CareerCampLA is coming up this Friday, April 20 from 9 am to 12 pm, at Los Angeles Southwest College, 1600 West Imperial Highway, Los Angeles, CA 90044.  Do I need to say it is well worth your time? Trust me, it is.

The day is geared toward “Building the Career That You Deserve” through workshops, seminars and breakout sessions. The agenda is set by the attendees, so you get your most burning questions answered. CareerCamp is a positive event focused on you and your needs in developing your career.

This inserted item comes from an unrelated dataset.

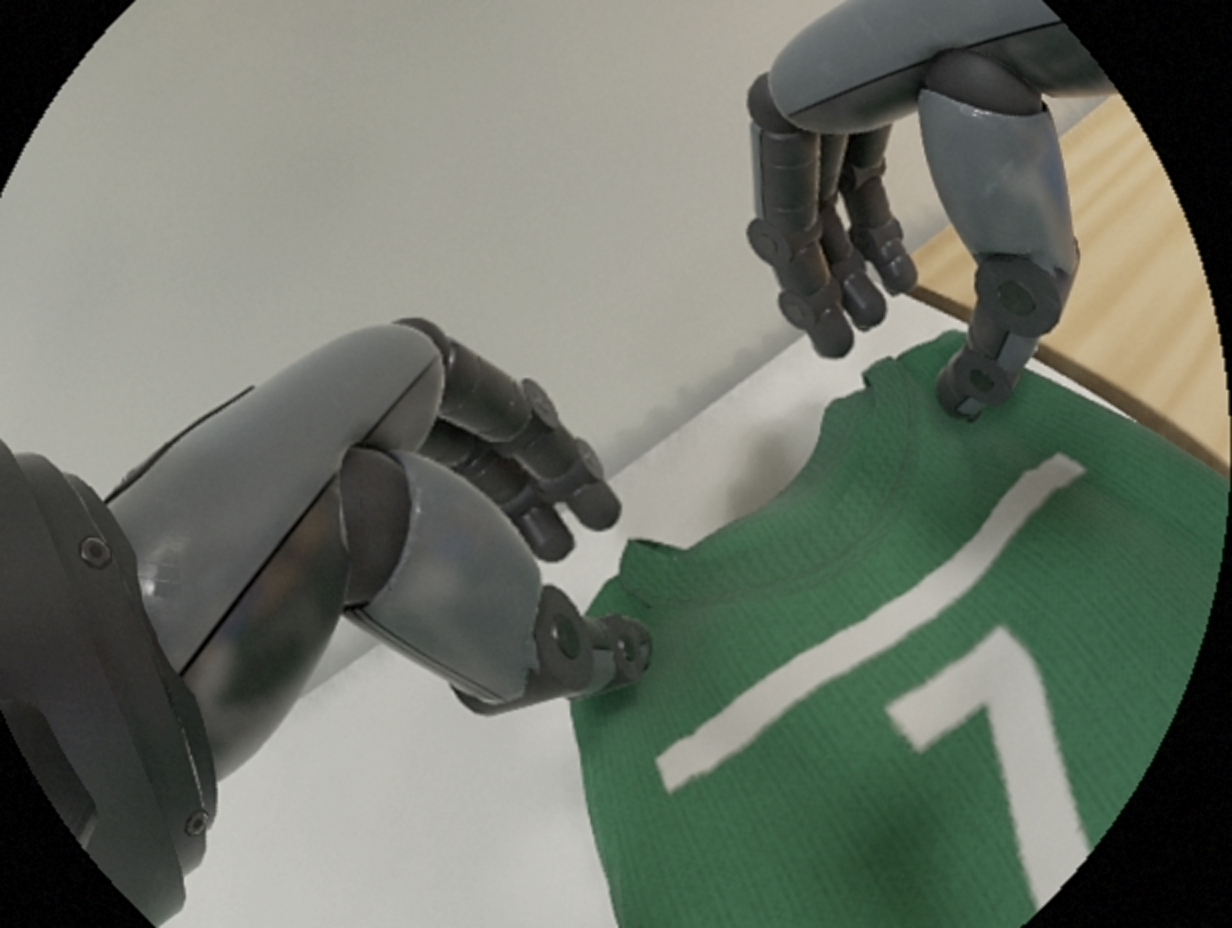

What I love about CareerCamp is that it’s NOT a job fair, but a workshop designed to hone your skills and give you the information you need to make the next step in your career. That next step may be starting your own business, or changing careers–it’s less about enabling and more about empowerment. If you want to be empowered to make the changes necessary to discover your career direction and life’s passion, then register here.

Everything

My world has been transformed by Yoga, and now I am able to lead others through its transformative work. I teach classes at CorePower Yoga in Sherman Oaks on Mondays, Tuesdays and Thursdays. I also teach a Soul Flow class in Northridge on Thursday nights. The Monday 12:00 pm class, and the Soul Flow class are only $10–you can’t get out of Starbucks that cheaply, and its positive effects are better and last longer!

Like the CareerCamps, it is a privilege to help others on a journey of discovery that moves someone closer to their authentic self, and offer inspiration that helps them get a better handle on their purpose in life.

Speaking of that… time to rocket off to CorePower for my Monday classes. Hope to see you around my universe.